Turkish Journal of Electrical Engineering and Computer Sciences




One of the important aspects of decision making and management in distributed systems is collecting accurate information about the available resources of the peers. The previously proposed approaches for collecting such information completely depend on the system's architecture. In the server-oriented architecture, servers assume the main role of collecting comprehensive information from the peers and the system. Next, based on the information about the features of the basic activities and the system, an exact description of the peers' status is produced. Accurate decisions are then made using this description. However, the amount of information gathered in this architecture is too large, and it requires massive processing. On the other hand, updating the information takes time, causing delays and undermining the validity of the information.

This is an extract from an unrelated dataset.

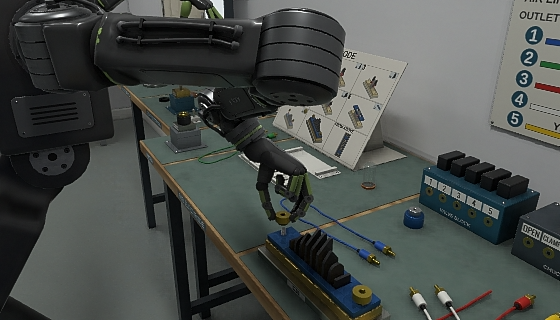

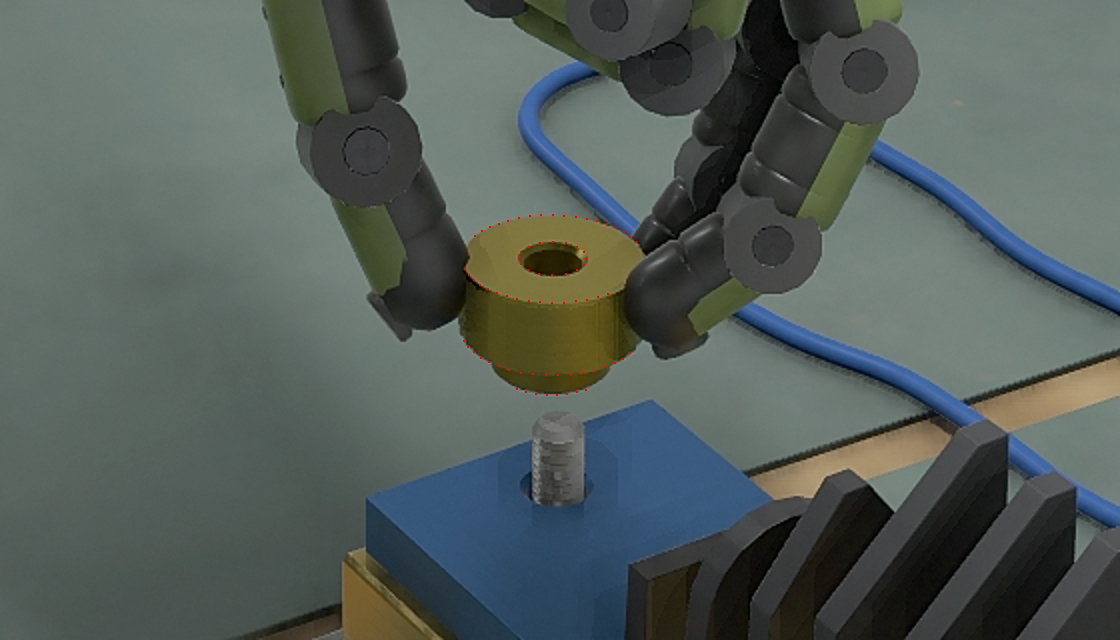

In addition, due to the limitations imposed by the servers, such architecture is not scalable and dynamic enough. The peer-to-peer architecture was introduced to address these concerns. However, due to a lack of complete knowledge of the peers and the system, the decisions are made without a precise description of the peers' status and are only based on the hardware data collected from the peers. Such an abstract and general image of the peers is not adequate for the purpose of decision making. In this paper, a 4-dimensional model is presented for the purpose of information collection and the exact description of the peer's status, including the features of the peer, the basic activity, the time, and the specifications of the system. The proposed model is for a server-oriented architecture, but it also adapts to the peer-to-peer serverless architecture. Based on this model, a new approach is introduced for information collection and an exact description of the peers' status in a peer-to-peer system based on the Latin square concept. We evaluate the model in the server-oriented and serverless situations. The workload is considered as the basic activity in our evaluation. Our evaluation demonstrates that in a server-oriented situation, increasing the size of the system has a direct relation with time. However, a serverless situation does not follow this behavior.